Well done keep going! You are really doing so well and things are starting to come together for you which is wonderful.
Your kids will be so proud of you x

Flisspaps · 24/11/2016 22:40

You are spectacular - keep going Flowers

Hidingtonothing · 25/11/2016 01:44

I felt like cheering when I read your latest post OP, you're making such brilliant progress, I'm so pleased for you Smile And of course we'll stick with you, you don't get rid of us that easily Grin

LauraMipsum · 25/11/2016 13:02

Well done, that's brilliant - in the course of just one month since he left you've got things turning round despite your health problems. You should be so proud of yourself for your bravery. Flowers

lifesucks75 · 28/11/2016 02:14

Hi all, I had to contact the police in the end, the texts were just getting too much, while waiting for them I got so stressed I could feel a seizure coming on so my mum called an ambulance. I've stayed with her for two days with dd. I haven't had a bath, i'm ashamed to say in case I had a turn in there, for over a week but I finally had one at mums where I knew I was safe. I've told the police everything and they DO believe me. They said I could have him arrested or warned, I chose warned for now. I'm hoping that will be enough. I miss him so much and I don't know why, he's a selfish bastard...he knows I have seizures and he STILL ranted at me several times a day. I just don't understand...feeling a bit sad tonight at the finality of it all...it hurts, it really hurts. But there's no going back now, this is why I did it, I forced myself to not go back to him.

OP posts:
Flisspaps · 28/11/2016 08:29

WELL DONE Star

Sciurus83 · 28/11/2016 21:07

I'm so proud of you. Well done, keep strong, you will get through this and find happiness again, we all believe in you FlowersStar

lifesucks75 · 02/12/2016 02:46

Well, just another problem to worry about.

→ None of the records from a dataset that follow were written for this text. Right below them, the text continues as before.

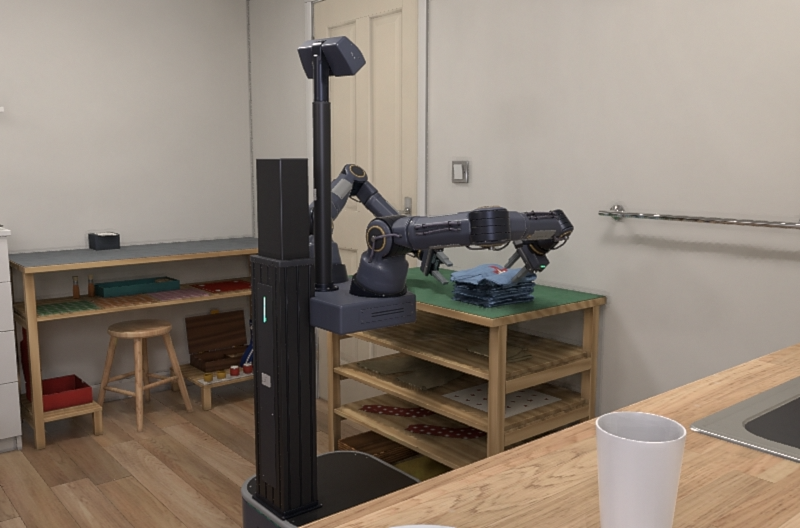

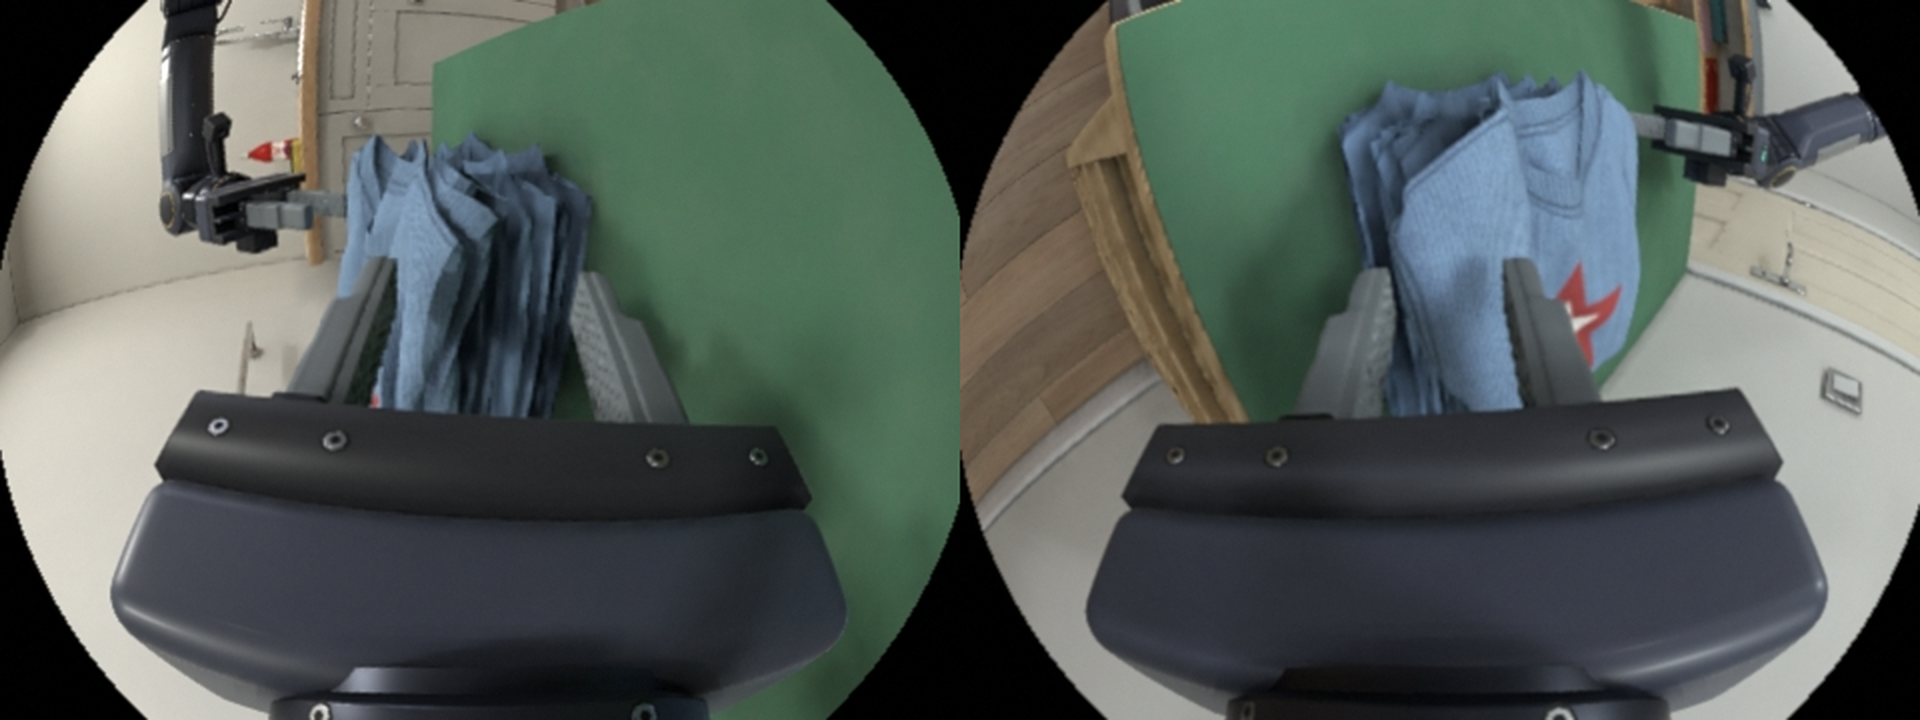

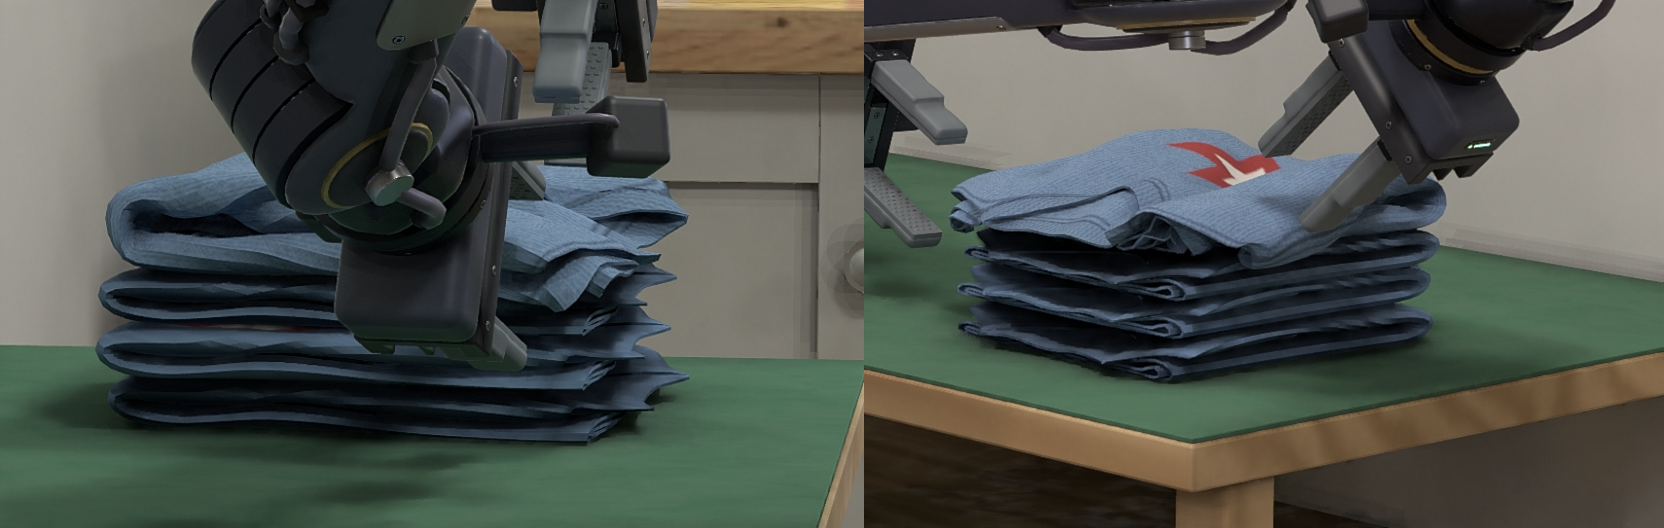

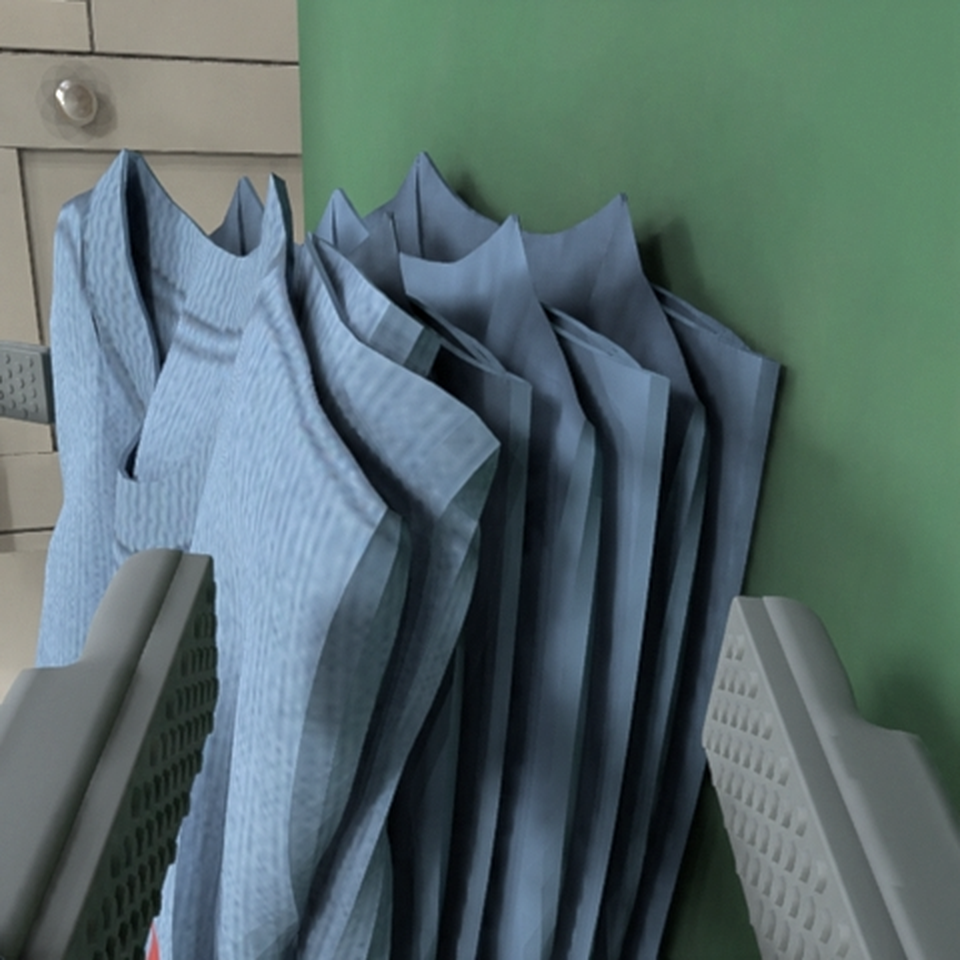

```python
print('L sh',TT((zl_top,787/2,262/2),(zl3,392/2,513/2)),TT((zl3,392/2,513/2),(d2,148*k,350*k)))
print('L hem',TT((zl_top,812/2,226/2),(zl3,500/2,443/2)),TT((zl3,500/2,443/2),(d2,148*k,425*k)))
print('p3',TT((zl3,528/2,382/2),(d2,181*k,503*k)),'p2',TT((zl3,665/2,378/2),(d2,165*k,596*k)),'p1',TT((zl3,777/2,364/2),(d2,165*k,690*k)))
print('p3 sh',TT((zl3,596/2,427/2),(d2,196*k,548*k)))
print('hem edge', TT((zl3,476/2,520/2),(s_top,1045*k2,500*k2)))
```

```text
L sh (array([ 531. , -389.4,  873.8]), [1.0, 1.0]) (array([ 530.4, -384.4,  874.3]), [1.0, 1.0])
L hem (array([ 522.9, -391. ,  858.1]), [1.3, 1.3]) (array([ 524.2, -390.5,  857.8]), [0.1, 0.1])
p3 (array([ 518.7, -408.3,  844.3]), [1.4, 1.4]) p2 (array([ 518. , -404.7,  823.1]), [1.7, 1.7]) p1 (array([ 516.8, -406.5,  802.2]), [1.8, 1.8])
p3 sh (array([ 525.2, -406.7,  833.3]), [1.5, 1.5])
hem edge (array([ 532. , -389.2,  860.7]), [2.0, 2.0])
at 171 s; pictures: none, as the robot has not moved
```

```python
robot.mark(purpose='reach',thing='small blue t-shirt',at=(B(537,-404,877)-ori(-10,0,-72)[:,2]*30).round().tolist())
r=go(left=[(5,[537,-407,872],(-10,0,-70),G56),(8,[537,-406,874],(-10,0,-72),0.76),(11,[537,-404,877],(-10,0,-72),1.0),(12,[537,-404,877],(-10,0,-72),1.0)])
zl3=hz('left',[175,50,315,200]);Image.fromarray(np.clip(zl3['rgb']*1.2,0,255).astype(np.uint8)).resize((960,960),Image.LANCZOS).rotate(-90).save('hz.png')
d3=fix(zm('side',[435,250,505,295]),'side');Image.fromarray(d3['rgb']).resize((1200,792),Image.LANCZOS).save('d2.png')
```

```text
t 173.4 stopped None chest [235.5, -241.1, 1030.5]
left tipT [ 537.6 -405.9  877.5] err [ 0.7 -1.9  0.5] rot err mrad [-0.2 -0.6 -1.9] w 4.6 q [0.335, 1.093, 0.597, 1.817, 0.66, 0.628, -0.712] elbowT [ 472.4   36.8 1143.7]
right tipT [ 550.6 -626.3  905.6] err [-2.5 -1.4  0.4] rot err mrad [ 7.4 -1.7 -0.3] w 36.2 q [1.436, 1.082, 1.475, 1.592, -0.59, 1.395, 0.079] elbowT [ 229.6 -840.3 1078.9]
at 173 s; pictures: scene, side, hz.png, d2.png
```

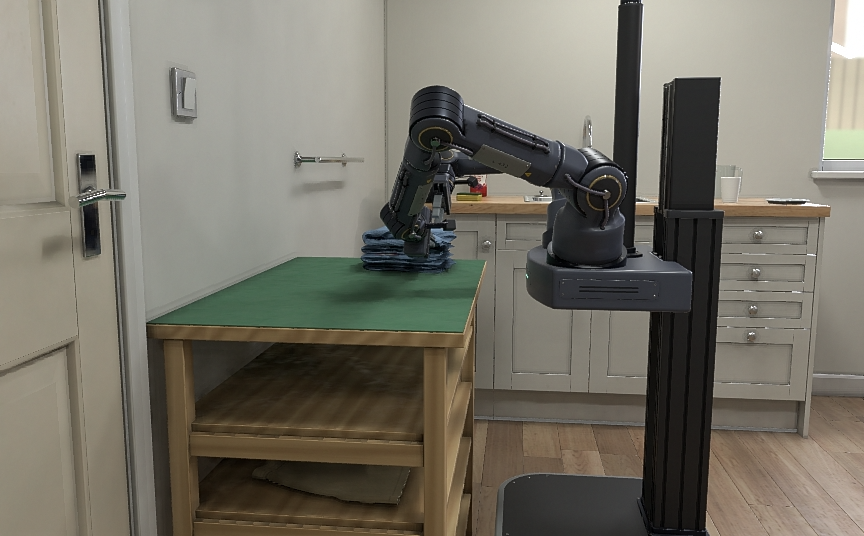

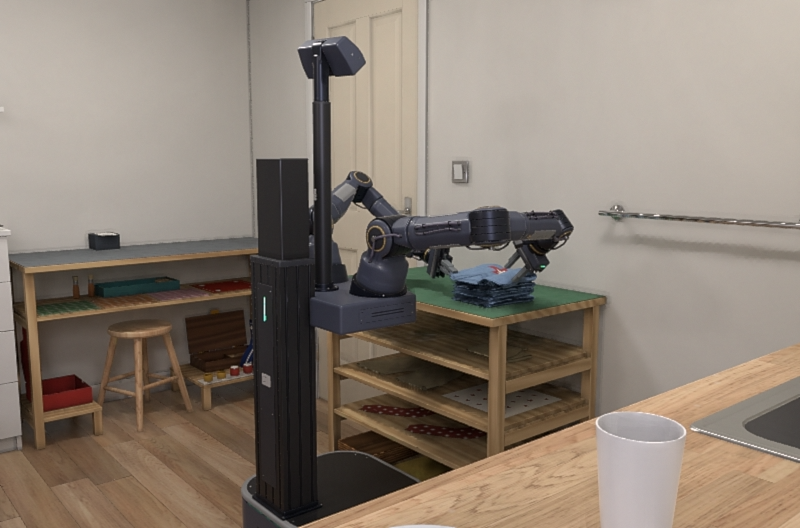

Obviously ss are now involved. When she rang me she seemed very nice and told me i'd done exactly the right thing. I'm presuming they will come and check the house at some point and hopefully take into account the fact we've not been here very long and haven't much money. My problem is this: my dog is six now but he's always done the same thing, if he can get upstairs he will poo, I have no idea why. At my other house I had a stairgate but the layout of this one is completely different...there is just nowhere to attach one (sounds silly but there isn't, the hallway and stairs is completely open) We tried to attach one to the kitchen door when we moved in but the door openings aren't standard, they are very narrow. I cant keep him shut in any particular room all day, that's not fair to him. I also can't keep patrolling the house up and downstairs all day checking for poo. We also have a new cat who is doing the same thing! (No wonder they were so keen to give him to us). EVERY time I go upstairs i'm finding poo from one of them, it's disgusting and I hate it but I have no control over it. I'm so worried that when ss come round there will be poo somewhere and that's not going to go in my favour is it? I JUST want to cry and cry and cry..none of this is my fault. All I wanted was a happy healthy family and to be loved. Any ideas on why the animals do this and how I can stop it will be gratefully received. I just cant take any more stress.